Furthermore, in cases where the portion of one of the plurality of rotational molding members which starts to come into contact with the molten metal is set to a temperature of [(melting point or liquidus temperature of the metal)×0.5] or more, the displacement of the final solidification portion becomes large, which causes the final solidification to be formed at a portion near the surface of the cast member.

Furthermore, in cases where the temperature of the portion of one of the plurality of rotational molding members is set by heating the portion before the portion starts to come into contact with the molten metal, the temperature of the portion can be set to a prescribed temperature.

In cases where the plurality of rotational molding members are a pair of rolls disposed at a certain distance, a cast member in which the final solidification portion is displaced can be manufactured more smoothly.

In cases where the plurality of rotational molding members are a casting wheel with a groove formed on an external peripheral surface thereof and an endless belt put on the casting wheel so as to close the groove, a cast member in which the final solidification portion is displaced can also be manufactured more smoothly.

In cases where the metal is aluminum or its alloy, an aluminum or aluminum alloy cast member in which the final solidification portion is displaced can also be manufactured more smoothly.

In cases where the metal is copper or its alloy, a copper or copper alloy cast member in which the final solidification portion is displaced can also be manufactured more smoothly.

The cast member according to the present invention is a cast member continuously cast by the aforementioned method, and the final solidification portion is located within a depth from a surface of the cast member, the depth being [(thickness of the cast member)×0.2] or less. In such as cast member, even if cast defects are generated in the final solidification portion, the cast defects can be removed by removing the surface layer portion. Cast defects existing at a portion near the surface will be disappeared or reduced by plastic working, whereby no cast defect will be included in a worked article.

In cases where a surface layer portion is removed from the cast member, the cast defects have been removed or can be disappeared or reduced by plastic working.

Since the metal worked article is an article obtained by performing plastic working to the cast member, it is free from cast defects and high in quality.

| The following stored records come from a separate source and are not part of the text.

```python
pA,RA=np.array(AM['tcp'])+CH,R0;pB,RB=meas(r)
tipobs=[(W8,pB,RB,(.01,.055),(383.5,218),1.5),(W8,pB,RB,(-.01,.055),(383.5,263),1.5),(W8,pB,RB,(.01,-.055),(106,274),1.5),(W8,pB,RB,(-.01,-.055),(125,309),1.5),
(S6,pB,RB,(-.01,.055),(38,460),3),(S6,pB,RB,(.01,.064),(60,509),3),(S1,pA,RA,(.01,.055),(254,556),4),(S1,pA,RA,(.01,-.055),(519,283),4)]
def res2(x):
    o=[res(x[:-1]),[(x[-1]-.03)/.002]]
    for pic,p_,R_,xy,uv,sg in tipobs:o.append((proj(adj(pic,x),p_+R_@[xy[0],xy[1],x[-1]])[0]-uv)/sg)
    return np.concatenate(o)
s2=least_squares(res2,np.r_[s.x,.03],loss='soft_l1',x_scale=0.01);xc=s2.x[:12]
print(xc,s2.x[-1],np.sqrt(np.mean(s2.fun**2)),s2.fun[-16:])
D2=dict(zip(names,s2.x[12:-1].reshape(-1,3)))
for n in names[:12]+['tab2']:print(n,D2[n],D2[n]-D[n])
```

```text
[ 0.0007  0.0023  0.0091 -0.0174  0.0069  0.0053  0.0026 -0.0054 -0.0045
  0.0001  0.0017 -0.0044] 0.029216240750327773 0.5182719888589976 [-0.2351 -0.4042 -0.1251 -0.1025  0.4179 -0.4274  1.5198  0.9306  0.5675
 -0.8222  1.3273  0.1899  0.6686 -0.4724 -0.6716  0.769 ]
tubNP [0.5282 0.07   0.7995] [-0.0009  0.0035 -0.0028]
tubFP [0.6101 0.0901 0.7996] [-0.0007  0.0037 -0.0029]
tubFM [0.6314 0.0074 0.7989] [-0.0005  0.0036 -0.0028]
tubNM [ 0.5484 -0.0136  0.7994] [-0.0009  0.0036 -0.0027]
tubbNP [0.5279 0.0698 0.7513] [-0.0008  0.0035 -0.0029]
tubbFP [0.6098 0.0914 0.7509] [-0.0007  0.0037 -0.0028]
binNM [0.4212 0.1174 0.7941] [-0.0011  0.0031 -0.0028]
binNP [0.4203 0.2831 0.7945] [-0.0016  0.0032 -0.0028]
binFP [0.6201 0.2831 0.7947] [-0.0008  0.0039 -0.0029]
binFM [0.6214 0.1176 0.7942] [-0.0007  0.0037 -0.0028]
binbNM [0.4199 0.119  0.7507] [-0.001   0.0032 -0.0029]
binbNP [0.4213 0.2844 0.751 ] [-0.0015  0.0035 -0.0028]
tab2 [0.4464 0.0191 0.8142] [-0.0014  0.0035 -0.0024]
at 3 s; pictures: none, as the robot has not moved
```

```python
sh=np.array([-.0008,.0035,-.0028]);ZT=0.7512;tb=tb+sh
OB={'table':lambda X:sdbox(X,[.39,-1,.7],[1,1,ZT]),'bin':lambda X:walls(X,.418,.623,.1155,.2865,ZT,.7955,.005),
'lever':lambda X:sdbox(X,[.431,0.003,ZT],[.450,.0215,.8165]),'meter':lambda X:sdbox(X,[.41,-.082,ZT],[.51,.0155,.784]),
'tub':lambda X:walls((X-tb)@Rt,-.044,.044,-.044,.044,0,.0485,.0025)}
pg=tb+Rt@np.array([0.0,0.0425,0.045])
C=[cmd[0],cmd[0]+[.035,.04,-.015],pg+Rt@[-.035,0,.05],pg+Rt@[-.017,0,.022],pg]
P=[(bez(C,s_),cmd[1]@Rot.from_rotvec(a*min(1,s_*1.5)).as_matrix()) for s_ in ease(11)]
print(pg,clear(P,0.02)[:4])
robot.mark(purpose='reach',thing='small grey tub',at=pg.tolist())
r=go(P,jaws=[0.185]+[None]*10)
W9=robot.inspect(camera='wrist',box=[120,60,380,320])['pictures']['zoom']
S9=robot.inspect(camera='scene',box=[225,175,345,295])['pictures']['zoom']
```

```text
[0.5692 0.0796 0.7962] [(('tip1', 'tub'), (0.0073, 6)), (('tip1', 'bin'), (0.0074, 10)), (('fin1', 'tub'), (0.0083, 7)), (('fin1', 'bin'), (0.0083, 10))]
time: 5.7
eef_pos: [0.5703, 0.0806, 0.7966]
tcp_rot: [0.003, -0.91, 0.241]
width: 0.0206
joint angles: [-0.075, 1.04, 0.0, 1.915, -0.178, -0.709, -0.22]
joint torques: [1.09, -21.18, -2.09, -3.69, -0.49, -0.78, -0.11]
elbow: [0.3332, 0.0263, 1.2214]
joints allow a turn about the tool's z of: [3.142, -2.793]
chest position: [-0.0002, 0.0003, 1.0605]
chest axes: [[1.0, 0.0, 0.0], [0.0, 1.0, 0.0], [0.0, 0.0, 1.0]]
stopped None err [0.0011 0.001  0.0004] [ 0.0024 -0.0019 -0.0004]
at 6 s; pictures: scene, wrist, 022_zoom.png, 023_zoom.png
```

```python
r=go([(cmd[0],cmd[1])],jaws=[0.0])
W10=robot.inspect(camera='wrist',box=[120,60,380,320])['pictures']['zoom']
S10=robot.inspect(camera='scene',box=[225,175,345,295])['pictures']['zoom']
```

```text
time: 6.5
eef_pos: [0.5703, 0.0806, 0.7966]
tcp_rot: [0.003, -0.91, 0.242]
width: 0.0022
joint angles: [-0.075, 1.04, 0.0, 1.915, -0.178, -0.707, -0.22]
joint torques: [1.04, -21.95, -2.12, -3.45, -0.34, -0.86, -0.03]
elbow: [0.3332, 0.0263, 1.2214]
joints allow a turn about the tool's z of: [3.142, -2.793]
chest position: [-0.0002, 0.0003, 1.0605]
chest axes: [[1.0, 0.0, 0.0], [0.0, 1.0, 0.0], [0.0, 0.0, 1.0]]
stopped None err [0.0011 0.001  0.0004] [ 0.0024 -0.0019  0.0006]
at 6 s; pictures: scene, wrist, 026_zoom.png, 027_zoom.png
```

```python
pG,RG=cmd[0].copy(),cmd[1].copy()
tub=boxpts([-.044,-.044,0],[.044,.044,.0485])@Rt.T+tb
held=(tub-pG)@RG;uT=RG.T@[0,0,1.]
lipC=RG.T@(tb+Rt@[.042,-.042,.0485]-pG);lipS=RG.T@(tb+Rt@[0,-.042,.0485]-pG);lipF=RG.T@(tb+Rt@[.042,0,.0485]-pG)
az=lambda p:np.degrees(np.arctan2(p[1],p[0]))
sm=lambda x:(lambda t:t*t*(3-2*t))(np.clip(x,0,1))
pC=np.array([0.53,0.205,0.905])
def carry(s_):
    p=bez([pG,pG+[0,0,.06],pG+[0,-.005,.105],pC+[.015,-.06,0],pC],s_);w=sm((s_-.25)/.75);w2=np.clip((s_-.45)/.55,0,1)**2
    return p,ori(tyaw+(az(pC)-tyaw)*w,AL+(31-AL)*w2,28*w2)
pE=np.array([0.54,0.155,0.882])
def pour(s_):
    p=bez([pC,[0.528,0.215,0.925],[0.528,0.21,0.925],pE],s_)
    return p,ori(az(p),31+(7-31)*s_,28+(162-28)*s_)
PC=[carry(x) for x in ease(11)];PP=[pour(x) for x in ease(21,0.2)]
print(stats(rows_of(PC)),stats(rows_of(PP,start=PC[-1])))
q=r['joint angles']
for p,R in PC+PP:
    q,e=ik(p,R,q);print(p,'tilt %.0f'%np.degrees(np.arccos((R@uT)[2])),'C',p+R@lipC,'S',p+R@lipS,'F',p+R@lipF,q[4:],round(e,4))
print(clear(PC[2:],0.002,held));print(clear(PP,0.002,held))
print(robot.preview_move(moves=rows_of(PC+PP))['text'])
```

The continuous casting apparatus according to the present invention includes a plurality of rotational molding members disposed so as to form a casting space, the rotational molding members being driven in a direction of casting, a heating device which is configured to heat some of the rotational molding members, and a cooling device which is configured to cool the other of the rotational molding members. Therefore, by performing the continuous casting method of the present invention, a cast member in which the final solidification portion is displaced can be manufactured.

In cases where the heating device is disposed ahead of a position where the some of the rotational molding members start to come into contact with molten metal, the temperature of the some of the rotational molding members can be set to a prescribed temperature.

The above and/or other aspects, features and/or advantages of various embodiments will be further appreciated in view of the following description in conjunction with the accompanying figures. Various embodiments can include and/or exclude different aspects, features and/or advantages where applicable. In addition, various embodiments can combine one or more aspect or feature of other embodiments where applicable. The descriptions of aspects, features and/or advantages of particular embodiments should not be construed as limiting other embodiments or the claims.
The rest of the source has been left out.